"Unable to Control" Means "Complete Helplessness"

The Government Must Condone Persecution or Demonstrate Complete Helplessness To Protect Asylum Applicants From Persecution by Private Actors
 

The procedural history, facts of record, holding and rationale in Lamy Bertrand v. Garland (5th Cir. June 3, 2022) No. 19-60620 are as follows:

 

Case History

The Petitioner applied for admission to the United States.

 

The Petitioner then filed applications for asylum, withholding of removal, and for protection under the Convention Against Torture (CAT).

 

The Immigration Judge denied all requested relief.

 

The Petitioner appealed to the Board of Immigration Appeals (“BIA”).

 

The BIA affirmed the Immigration Judge’s decision and dismissed the Petitioner’s appeal.

 

The Petitioner timely filed a petition for review.

 

The government filed an unopposed motion to remand to the BIA.

 

The Fifth Circuit Court of appeal granted the motion to remand.

 

On remand, the BIA reaffirmed its original decision, denied all forms of relief, and again dismissed the appeal.

 

Again, the Petitioner filed a petition for review.

 

Facts

The Petitioner is a native and citizen of Haiti, who was detained upon applying for admission to the United States in 2016.
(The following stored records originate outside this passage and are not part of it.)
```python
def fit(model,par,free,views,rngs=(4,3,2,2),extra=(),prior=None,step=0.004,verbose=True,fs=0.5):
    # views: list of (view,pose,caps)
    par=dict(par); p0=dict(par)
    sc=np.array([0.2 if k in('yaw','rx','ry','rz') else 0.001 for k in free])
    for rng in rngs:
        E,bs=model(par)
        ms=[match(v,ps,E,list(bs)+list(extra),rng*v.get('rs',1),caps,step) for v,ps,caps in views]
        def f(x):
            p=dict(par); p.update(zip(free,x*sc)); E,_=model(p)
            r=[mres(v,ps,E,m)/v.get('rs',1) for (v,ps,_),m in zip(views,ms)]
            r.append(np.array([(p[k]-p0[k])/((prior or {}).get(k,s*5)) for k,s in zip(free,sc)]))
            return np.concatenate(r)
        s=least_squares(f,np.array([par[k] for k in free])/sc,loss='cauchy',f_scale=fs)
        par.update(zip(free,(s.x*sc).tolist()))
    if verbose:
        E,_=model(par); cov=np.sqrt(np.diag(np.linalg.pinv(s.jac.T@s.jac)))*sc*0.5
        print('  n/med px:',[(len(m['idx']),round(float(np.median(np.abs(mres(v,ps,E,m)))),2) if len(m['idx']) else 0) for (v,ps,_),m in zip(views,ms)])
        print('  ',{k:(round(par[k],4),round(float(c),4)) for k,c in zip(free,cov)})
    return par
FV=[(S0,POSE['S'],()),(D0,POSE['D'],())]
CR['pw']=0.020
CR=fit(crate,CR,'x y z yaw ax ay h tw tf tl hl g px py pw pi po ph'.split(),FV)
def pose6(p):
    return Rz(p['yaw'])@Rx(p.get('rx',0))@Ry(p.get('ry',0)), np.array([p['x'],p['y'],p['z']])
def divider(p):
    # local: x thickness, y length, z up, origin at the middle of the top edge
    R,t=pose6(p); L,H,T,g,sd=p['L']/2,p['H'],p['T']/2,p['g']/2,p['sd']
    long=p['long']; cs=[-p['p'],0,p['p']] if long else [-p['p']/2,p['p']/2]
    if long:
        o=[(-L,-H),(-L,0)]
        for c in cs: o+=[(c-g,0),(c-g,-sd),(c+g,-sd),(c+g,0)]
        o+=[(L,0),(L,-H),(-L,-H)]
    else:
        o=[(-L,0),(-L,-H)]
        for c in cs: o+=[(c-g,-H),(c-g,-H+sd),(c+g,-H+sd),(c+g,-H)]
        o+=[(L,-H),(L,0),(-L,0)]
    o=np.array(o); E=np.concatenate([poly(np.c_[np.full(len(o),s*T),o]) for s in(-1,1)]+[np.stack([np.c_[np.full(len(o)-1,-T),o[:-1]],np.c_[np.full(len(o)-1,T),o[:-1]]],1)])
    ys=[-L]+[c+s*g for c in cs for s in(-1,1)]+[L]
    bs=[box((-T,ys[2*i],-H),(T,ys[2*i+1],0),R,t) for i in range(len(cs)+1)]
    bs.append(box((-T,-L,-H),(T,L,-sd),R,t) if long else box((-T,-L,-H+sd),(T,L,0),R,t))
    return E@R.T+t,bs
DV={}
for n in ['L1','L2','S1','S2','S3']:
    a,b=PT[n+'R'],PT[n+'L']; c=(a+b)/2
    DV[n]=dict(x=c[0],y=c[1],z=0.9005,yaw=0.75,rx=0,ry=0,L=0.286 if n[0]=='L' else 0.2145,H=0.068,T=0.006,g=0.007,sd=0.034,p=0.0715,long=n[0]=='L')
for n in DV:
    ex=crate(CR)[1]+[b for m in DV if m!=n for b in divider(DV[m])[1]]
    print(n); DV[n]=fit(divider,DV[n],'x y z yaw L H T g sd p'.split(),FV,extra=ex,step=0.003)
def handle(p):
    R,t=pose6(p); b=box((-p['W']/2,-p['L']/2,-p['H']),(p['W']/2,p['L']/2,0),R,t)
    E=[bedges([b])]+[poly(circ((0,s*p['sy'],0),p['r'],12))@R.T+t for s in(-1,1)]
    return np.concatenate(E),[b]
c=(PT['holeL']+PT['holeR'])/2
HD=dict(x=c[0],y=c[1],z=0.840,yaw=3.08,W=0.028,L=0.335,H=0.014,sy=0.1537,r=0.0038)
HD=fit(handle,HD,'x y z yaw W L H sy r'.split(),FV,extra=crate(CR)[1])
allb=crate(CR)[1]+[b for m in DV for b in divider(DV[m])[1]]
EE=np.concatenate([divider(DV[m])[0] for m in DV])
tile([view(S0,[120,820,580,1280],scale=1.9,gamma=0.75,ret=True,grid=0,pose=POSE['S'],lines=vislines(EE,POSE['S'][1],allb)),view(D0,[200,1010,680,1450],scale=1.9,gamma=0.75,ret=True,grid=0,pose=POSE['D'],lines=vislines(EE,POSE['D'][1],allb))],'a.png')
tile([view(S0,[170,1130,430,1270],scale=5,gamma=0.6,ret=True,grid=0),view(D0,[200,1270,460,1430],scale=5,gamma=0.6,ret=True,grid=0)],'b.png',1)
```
To avoid removal from the United States, the Petitioner filed applications for asylum, withholding of removal, and for protection under the Convention Against Torture (CAT).  See sections 208 and 241(b)(3) of the Immigration and Nationality Act, as amended (“the Act”) and the Convention Against Torture and other Forms of Cruel, Inhuman or Degrading Treatment or Punishment (a treaty signed by the United States on October 18, 1988 and ratified by the United States Senate on October 27, 1990).

The Petitioner testified before the Immigration Judge and described several violent attacks allegedly committed against him and his family members in Haiti.

Following an attack against the Petitioner in 2009, the police transported him to the hospital and took his report.

In the aftermath of a second attack in October 2009 at the Petitioner’s home in his absence during which the Petitioner’s sister, his daughter, and another woman were killed, the police and a local judge took a report.  At the time the police and local judge took the report, the Petitioner was told that they would investigate.

During another attack at the Petitioner’s home in December of 2009, he escaped and moved with his mother to the Dominican Republic, where they stayed together for four years.

In August of 2013, the Petitioner obtained a travel visa and moved to Brazil.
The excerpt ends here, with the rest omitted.